Also please help me validate by normalisation and standardisation is applied correctly or not before flattening? And please suggest if there is better way of doing it.
- Before fattening the array normalise & standardisation the data channel-wise considering one at a time
train_channel_mean = []
train_channel_std = []
test_channel_mean = []
test_channel_std = []
for i in range(train_set_x_orig.shape[3]):
train_channel_mean.append(np.mean(train_set_x_orig[:,:,:,i]))
train_channel_std.append(np.std(train_set_x_orig[:,:,:,i]))
test_channel_mean.append(np.mean(test_set_x_orig[:,:,:,i]))
test_channel_std.append(np.std(test_set_x_orig[:,:,:,i]))
train_channel_mean = np.array(train_channel_mean).reshape(1,1,1,train_set_x_orig.shape[3])
train_channel_std = np.array(train_channel_std).reshape(1,1,1,train_set_x_orig.shape[3])
test_channel_mean = np.array(test_channel_mean).reshape(1,1,1,test_set_x_orig.shape[3])
test_channel_std = np.array(test_channel_std).reshape(1,1,1,test_set_x_orig.shape[3])

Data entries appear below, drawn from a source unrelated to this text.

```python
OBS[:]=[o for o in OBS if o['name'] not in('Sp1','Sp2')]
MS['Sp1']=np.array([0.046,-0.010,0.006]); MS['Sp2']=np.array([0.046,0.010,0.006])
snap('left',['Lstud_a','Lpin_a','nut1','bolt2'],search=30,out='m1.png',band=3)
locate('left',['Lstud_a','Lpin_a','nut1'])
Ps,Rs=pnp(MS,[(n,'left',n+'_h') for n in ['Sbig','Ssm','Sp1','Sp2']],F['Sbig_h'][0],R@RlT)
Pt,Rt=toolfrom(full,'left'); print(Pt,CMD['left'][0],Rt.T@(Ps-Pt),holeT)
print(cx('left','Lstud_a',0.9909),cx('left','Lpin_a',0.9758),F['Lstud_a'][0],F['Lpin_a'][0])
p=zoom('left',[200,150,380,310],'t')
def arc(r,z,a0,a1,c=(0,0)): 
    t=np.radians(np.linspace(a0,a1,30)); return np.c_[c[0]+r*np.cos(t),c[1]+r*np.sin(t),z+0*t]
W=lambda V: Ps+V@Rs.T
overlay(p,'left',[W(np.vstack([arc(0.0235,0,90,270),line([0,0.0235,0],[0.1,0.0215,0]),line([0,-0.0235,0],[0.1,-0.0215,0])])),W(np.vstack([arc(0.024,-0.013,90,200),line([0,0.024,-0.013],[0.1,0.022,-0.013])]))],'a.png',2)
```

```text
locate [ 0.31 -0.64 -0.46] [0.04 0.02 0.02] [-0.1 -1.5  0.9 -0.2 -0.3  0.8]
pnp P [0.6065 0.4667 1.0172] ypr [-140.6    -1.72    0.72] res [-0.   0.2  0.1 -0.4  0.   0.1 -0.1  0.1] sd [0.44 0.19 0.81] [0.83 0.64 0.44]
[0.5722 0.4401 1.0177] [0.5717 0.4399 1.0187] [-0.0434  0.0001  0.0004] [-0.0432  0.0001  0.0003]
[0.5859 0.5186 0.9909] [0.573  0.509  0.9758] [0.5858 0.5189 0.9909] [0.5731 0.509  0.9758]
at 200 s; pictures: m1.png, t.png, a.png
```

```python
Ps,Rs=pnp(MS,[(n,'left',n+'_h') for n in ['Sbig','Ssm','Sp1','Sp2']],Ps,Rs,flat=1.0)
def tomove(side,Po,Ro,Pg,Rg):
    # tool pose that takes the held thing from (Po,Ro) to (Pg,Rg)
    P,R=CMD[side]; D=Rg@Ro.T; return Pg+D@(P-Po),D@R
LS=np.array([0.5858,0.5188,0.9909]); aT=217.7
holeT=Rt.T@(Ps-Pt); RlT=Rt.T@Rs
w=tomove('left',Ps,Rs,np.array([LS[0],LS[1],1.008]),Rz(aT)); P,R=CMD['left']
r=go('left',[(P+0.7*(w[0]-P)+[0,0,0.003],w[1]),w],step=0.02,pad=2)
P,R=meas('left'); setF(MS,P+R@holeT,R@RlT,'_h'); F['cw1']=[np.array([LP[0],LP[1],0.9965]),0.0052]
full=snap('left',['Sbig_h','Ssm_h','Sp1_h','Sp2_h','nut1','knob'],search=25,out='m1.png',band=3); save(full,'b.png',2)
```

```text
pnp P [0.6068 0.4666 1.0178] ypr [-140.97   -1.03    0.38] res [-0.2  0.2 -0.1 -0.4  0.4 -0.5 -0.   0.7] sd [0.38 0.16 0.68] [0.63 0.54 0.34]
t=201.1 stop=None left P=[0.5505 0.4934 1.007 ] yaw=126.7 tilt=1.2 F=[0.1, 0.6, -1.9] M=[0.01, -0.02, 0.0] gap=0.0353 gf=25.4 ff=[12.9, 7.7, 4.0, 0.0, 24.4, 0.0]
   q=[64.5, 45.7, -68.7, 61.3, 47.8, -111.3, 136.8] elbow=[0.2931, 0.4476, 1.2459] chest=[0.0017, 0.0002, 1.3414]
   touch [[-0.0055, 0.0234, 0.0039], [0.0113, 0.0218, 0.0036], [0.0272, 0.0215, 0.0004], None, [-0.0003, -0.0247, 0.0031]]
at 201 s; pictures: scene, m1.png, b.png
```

# normalize and standardize the data
train_set_x_orig = (train_set_x_orig - train_channel_mean) / train_channel_std
test_set_x_orig = (test_set_x_orig - test_channel_mean) / test_channel_std
# print(train_set_x_orig[0,:,:,0].shape)
# print(train_channel_mean.shape)
# print(train_set_x_orig.shape)
- per image per channel-wise normalisation and standardisation
train_x_channel_mean = []
train_x_channel_std = []
test_x_channel_mean = []
test_x_channel_std = []
for train_image_index in range(m_train):
train_x_channel_mean.append([])
train_x_channel_std.append([])
for i in range(train_set_x_orig.shape[3]):
train_x_channel_mean[-1].append(np.mean(train_set_x_orig[train_image_index:,:,:,i]))
train_x_channel_std[-1].append(np.std(train_set_x_orig[train_image_index,:,:,i]))
for test_image_index in range(m_test):
test_x_channel_mean.append([])
test_x_channel_std.append([])
for i in range(test_set_x_orig.shape[3]):
test_x_channel_mean[-1].append(np.mean(test_set_x_orig[test_image_index,:,:,i]))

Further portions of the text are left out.